Figure 5 shows the waveform capture of a traditional hot-swap circuit during dv/dt startup into output capacitance. The math function signal in the waveform shows the power loss in the FET during startup. For higher output capacitance values, the power loss in the FET exists for longer durations, making it challenging for the FET to operate within its SOA. Similarly, Figure 6 shows startup into an output short-circuit fault waveform for a traditional hot-swap circuit. You can see that the FETs are stressed for the timer duration before the controller turns the FETs off, proving that FET SOA is a critical design parameter in a traditional hot-swap circuit, as the FET is stressed in different conditions.
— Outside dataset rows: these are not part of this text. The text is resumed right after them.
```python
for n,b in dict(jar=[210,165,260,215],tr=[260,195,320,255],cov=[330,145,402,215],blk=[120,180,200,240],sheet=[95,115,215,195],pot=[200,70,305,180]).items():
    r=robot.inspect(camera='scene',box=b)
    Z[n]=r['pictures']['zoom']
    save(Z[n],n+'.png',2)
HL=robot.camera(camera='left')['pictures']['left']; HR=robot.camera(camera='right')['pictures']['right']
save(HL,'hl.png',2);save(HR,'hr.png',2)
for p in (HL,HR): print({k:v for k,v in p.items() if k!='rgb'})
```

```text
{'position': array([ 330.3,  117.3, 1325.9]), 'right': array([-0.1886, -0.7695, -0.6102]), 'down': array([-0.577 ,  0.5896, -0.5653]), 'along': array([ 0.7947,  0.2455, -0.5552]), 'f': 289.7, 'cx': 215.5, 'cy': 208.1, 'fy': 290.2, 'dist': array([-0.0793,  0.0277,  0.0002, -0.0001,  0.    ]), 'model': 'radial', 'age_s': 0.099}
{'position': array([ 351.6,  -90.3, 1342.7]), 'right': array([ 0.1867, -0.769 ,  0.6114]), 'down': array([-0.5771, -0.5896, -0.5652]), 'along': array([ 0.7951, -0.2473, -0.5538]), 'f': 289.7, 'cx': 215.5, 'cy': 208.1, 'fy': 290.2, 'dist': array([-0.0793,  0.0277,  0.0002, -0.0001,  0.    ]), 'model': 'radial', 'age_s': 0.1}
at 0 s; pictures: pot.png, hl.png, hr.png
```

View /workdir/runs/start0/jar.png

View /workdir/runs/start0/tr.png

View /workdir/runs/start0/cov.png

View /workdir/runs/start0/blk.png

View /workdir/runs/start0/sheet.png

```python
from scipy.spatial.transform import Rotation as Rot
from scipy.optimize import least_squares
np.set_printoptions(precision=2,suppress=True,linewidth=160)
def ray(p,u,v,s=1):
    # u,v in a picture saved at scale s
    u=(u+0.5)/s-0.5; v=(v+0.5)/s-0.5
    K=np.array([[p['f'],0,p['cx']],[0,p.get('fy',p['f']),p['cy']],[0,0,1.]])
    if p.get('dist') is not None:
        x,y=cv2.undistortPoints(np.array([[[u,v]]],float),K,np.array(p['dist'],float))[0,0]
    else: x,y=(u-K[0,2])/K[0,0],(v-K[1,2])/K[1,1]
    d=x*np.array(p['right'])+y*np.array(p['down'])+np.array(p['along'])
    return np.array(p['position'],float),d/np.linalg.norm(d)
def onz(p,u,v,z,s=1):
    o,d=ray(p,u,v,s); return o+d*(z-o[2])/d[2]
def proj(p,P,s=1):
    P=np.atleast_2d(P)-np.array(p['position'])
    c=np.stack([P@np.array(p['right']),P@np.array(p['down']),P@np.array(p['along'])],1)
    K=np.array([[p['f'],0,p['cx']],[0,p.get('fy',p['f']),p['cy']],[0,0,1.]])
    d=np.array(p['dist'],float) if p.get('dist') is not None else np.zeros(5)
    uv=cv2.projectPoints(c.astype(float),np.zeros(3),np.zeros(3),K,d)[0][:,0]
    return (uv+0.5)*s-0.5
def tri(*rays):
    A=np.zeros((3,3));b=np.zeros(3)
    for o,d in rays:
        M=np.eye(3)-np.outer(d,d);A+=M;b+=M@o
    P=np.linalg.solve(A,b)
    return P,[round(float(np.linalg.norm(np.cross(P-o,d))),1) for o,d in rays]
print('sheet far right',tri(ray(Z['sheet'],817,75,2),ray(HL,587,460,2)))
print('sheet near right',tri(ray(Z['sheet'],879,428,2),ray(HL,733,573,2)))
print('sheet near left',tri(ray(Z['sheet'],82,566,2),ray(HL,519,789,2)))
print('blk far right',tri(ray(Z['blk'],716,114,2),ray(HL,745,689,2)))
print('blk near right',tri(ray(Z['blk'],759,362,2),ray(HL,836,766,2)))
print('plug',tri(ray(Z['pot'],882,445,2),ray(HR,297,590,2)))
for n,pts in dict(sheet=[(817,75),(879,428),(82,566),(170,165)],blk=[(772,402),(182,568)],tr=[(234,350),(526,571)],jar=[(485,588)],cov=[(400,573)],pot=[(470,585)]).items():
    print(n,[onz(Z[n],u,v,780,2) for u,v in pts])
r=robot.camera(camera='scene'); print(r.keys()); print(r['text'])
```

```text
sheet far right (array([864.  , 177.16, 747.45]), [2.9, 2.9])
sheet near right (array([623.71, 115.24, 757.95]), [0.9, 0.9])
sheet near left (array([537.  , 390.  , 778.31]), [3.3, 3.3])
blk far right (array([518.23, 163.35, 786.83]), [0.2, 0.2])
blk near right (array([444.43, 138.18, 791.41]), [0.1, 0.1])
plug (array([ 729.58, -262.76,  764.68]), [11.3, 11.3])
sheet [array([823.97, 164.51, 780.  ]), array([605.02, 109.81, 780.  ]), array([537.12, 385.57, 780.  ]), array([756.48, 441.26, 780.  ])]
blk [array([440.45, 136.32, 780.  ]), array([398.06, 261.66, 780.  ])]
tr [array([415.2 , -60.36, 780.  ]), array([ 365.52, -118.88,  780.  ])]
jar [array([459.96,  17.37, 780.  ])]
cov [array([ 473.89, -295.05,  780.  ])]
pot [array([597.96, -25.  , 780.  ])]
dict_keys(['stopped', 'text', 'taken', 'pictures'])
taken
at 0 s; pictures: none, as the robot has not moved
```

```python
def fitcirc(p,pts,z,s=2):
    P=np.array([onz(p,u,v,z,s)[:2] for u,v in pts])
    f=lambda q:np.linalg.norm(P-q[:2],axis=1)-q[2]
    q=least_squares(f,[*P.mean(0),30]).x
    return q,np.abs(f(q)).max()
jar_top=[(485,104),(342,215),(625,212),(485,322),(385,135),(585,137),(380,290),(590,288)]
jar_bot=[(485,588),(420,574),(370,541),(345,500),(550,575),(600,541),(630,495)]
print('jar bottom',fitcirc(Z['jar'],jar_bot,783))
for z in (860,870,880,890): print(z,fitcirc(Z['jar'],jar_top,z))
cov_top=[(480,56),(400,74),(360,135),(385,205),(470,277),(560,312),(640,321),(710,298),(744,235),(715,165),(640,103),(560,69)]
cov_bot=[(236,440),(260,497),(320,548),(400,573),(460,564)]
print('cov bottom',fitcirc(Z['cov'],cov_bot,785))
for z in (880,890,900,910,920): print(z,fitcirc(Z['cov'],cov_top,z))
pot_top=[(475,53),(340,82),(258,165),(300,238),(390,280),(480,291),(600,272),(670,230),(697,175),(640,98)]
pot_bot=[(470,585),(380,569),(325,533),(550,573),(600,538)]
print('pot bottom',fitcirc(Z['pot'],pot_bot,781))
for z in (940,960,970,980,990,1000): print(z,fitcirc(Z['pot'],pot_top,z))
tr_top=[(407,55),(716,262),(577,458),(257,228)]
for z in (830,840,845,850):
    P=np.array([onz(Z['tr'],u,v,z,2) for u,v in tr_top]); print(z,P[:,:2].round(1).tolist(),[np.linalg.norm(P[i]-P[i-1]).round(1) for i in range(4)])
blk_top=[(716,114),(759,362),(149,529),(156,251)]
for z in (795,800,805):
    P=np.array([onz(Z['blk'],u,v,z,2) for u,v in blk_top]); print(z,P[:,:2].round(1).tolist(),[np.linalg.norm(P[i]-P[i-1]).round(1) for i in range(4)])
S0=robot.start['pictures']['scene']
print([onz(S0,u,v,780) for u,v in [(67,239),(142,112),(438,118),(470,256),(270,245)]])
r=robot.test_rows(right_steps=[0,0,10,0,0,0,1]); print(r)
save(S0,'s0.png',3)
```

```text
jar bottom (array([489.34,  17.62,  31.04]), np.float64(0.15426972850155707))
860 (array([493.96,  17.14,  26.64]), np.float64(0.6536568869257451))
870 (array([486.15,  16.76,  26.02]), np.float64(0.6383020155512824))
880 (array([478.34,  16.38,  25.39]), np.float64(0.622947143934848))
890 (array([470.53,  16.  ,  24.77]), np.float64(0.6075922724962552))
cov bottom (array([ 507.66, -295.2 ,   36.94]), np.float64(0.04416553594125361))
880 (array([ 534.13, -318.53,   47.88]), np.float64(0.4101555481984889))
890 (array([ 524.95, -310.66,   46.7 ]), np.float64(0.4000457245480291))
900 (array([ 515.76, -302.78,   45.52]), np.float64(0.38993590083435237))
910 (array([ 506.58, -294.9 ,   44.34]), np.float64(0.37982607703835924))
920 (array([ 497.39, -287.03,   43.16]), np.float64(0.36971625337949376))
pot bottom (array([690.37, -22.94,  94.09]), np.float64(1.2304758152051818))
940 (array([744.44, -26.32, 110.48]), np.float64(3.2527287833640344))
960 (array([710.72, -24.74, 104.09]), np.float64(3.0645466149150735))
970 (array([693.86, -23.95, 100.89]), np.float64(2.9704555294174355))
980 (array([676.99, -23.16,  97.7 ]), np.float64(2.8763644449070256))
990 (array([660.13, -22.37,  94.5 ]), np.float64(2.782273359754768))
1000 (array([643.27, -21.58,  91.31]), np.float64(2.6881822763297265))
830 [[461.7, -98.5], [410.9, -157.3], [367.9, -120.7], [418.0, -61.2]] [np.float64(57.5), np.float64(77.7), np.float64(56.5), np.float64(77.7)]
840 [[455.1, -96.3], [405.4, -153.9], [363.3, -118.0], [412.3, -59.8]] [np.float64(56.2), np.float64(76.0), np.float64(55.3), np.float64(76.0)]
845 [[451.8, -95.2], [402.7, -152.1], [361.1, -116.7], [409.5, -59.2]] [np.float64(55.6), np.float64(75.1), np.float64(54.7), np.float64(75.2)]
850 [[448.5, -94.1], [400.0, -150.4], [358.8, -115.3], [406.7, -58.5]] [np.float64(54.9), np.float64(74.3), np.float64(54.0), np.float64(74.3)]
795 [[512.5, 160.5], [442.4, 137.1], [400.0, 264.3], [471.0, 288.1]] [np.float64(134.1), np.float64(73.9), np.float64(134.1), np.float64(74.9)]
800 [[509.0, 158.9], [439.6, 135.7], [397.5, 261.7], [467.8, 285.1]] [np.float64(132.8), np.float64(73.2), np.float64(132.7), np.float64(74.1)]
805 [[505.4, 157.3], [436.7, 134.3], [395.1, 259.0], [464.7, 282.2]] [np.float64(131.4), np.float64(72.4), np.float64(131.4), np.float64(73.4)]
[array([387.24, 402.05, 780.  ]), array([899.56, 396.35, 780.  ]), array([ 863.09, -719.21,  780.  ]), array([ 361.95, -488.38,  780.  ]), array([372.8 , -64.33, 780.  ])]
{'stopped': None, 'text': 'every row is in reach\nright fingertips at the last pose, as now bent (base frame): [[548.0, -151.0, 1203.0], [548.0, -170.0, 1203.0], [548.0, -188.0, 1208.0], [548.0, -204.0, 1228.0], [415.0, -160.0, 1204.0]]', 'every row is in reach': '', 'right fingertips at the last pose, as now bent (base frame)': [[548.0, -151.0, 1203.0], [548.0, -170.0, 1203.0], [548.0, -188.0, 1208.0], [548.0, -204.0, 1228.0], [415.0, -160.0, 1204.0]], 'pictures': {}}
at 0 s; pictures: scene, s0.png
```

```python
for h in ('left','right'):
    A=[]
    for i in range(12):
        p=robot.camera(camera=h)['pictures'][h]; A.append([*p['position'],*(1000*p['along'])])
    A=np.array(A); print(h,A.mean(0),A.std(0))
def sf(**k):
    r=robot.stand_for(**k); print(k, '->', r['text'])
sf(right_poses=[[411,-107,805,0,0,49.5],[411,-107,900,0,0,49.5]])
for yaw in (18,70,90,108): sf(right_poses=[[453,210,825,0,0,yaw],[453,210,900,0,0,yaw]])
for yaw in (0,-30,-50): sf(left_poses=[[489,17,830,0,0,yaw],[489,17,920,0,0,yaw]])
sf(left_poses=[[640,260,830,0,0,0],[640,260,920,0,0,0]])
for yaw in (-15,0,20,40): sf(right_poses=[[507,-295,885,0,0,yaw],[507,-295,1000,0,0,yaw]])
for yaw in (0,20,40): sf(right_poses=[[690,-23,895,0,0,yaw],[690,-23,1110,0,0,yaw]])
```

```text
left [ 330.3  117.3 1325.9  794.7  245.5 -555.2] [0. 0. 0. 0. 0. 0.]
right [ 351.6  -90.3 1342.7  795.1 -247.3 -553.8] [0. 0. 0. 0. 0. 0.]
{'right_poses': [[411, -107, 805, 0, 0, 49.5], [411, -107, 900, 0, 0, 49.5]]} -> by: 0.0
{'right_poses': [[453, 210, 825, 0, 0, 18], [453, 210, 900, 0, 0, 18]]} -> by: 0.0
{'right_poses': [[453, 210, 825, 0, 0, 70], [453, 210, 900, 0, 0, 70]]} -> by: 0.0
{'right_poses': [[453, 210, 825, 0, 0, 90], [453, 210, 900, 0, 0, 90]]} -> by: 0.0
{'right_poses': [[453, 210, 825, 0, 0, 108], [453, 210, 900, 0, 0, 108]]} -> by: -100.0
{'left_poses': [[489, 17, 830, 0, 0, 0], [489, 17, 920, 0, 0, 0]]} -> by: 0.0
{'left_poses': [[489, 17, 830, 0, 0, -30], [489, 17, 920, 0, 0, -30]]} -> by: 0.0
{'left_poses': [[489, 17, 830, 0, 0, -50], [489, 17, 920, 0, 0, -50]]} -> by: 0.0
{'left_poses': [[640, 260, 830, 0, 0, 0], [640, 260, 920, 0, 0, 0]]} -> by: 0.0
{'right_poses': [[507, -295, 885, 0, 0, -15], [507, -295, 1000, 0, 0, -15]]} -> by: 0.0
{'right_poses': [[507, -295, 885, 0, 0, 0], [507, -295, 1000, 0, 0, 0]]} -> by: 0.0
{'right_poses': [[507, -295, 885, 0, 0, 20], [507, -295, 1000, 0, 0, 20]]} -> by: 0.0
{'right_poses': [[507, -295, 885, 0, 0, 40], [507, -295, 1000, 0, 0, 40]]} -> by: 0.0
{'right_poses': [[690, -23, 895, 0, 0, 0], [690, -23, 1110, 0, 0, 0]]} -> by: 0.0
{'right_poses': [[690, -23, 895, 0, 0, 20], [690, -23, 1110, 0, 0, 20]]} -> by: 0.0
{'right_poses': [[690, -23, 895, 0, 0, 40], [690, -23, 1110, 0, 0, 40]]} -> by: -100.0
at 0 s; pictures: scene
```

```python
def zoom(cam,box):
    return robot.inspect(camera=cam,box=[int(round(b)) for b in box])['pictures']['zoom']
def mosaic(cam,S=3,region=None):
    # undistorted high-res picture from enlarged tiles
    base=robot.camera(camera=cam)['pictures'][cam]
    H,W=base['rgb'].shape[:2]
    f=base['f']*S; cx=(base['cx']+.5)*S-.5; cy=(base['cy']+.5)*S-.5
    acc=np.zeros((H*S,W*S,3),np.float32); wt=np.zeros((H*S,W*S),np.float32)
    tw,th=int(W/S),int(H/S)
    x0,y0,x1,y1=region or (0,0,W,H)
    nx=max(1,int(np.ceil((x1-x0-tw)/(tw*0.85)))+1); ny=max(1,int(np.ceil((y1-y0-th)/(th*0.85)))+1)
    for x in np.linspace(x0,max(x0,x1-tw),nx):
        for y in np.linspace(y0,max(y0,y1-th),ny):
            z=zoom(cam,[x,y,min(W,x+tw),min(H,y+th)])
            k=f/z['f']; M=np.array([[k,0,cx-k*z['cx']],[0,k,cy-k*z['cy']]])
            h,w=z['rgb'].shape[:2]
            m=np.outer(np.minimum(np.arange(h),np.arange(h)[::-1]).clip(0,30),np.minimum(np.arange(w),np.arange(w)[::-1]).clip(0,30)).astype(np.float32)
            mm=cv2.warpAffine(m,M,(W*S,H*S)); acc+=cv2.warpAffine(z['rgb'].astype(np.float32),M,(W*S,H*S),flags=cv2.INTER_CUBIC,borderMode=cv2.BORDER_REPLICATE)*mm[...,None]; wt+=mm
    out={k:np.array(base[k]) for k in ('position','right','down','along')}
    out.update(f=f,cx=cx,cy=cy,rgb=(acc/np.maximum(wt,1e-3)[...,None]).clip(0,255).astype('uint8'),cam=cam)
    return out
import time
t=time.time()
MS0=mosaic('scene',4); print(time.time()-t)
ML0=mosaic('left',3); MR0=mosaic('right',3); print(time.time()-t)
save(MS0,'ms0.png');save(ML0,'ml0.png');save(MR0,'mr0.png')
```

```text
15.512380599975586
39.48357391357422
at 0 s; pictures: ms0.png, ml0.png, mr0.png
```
Figures 7 and 8 show the waveform captured for the same test conditions with a hybrid hot-swap solution. Because the hot-swap controller is not enabled until the eFuse ramps the output voltage up to the input voltage, there is no current flow through the hot-swap FETs, and thus no power loss in them. The eFuse with integrated thermal protection handles the stressful events and keeps the hot-swap FETs completely free from SOA limits, thereby simplifying circuit design procedures.

 

Designing an input hot-swap protection circuit is no longer a headache. Implementing a hybrid hot-swap circuit can make your life easier by eliminating a complex design process while ensuring robust protection along with reduced solution size and cost.  For a more detailed description on circuit functionality, advantages, design calculations, and test results of a hybrid hot-swap circuit, see the Texas Instruments Analog Design Journal article, “Protect Against High-Current Faults Using Hybrid Hot-Swap Architecture.”